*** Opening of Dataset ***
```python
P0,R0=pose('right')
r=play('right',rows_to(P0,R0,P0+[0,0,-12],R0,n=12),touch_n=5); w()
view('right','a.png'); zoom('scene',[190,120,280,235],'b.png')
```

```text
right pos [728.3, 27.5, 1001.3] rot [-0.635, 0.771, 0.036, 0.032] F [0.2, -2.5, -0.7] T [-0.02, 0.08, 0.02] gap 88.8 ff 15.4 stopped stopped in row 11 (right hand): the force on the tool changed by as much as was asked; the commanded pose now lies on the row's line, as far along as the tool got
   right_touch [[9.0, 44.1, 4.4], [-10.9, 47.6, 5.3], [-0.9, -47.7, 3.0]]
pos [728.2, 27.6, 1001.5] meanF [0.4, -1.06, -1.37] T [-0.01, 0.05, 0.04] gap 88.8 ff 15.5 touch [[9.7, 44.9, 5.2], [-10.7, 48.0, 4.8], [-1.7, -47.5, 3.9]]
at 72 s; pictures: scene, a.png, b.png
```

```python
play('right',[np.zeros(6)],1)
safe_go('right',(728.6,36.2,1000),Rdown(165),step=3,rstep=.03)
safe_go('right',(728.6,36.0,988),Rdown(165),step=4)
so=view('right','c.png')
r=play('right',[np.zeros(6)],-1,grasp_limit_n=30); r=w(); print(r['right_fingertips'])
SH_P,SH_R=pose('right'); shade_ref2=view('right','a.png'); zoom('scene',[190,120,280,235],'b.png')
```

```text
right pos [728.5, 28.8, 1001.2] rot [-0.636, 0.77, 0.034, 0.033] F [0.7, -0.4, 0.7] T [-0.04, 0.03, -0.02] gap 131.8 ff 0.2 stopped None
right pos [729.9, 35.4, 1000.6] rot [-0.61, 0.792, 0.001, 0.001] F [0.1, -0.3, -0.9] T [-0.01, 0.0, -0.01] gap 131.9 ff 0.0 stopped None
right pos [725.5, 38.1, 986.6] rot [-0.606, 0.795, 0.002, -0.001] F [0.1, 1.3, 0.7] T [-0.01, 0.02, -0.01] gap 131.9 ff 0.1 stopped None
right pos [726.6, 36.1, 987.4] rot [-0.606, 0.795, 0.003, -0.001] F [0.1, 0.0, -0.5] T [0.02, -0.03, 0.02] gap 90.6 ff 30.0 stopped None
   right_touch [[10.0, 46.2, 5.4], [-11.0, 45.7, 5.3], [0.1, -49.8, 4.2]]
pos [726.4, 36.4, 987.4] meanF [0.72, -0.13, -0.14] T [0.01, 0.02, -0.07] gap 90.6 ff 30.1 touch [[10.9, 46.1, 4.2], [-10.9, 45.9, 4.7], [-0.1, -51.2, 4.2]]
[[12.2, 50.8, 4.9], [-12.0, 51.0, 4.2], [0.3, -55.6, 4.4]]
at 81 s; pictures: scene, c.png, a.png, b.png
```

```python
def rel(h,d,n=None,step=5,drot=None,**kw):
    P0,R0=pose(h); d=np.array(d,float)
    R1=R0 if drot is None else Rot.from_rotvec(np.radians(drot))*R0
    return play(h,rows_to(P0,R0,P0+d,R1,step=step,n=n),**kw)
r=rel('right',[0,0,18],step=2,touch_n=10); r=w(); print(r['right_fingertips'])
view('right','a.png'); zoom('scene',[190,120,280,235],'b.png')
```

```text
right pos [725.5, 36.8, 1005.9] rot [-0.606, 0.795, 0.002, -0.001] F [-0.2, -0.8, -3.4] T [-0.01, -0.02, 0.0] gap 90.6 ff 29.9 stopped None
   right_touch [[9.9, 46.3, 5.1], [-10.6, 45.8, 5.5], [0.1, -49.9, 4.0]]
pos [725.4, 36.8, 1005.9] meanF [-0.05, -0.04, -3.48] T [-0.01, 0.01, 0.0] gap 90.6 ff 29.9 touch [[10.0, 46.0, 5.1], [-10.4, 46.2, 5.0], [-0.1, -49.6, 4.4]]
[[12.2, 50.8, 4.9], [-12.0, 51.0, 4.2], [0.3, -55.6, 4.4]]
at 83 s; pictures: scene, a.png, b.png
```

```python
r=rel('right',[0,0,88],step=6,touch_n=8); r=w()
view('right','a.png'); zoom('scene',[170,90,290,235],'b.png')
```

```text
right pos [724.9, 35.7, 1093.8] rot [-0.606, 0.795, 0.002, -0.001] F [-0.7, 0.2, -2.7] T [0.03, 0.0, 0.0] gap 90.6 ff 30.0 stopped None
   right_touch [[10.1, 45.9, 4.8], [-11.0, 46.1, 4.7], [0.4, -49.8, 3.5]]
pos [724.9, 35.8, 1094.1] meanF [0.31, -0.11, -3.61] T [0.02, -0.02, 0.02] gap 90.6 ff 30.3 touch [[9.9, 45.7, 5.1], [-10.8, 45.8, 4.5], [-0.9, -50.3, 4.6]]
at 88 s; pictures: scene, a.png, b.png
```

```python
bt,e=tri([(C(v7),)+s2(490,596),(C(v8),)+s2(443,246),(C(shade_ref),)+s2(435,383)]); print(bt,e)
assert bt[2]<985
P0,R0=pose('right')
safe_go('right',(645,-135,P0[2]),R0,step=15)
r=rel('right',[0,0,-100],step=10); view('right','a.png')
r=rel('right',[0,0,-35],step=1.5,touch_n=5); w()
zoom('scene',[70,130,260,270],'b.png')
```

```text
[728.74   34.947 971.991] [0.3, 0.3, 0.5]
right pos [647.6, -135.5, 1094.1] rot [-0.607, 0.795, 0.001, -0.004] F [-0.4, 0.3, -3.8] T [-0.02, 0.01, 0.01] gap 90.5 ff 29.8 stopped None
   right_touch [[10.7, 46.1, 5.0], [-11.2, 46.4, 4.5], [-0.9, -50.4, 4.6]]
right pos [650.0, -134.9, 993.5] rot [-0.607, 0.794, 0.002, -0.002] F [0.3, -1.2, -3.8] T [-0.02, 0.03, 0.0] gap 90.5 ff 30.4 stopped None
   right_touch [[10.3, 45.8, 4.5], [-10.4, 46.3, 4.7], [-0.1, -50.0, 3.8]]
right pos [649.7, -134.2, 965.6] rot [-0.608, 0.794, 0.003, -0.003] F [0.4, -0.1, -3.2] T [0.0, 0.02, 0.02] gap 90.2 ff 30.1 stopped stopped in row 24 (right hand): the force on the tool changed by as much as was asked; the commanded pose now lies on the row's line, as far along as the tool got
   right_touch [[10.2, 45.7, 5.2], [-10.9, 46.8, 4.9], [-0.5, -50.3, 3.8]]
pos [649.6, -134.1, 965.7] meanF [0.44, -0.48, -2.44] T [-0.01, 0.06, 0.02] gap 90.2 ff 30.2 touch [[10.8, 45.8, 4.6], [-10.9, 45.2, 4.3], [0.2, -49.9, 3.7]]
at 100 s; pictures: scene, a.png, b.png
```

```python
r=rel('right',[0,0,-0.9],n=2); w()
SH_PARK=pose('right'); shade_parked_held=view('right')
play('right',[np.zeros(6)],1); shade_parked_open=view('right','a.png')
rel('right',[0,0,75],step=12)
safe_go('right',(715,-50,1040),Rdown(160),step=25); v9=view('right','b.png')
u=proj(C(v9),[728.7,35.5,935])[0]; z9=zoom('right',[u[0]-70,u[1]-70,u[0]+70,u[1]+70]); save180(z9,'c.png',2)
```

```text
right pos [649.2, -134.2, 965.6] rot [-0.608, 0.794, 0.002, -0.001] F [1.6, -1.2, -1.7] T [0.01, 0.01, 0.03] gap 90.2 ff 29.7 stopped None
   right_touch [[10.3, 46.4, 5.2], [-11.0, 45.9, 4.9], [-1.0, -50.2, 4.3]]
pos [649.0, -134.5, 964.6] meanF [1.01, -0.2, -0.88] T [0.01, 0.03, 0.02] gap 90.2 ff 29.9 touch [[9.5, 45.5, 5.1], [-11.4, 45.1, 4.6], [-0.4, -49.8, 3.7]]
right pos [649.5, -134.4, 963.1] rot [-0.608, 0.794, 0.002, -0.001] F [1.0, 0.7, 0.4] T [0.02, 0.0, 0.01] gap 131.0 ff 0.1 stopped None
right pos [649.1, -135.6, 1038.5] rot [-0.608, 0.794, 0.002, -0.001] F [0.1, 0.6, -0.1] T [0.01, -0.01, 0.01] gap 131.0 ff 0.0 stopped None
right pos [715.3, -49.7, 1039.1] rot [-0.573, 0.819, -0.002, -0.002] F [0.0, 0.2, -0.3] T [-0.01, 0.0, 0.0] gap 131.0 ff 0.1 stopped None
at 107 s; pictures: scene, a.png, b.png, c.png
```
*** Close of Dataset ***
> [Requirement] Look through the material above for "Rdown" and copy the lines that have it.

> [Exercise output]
safe_go('right',(728.6,36.2,1000),Rdown(165),step=3,rstep=.03)
safe_go('right',(728.6,36.0,988),Rdown(165),step=4)
safe_go('right',(715,-50,1040),Rdown(160),step=25); v9=view('right','b.png')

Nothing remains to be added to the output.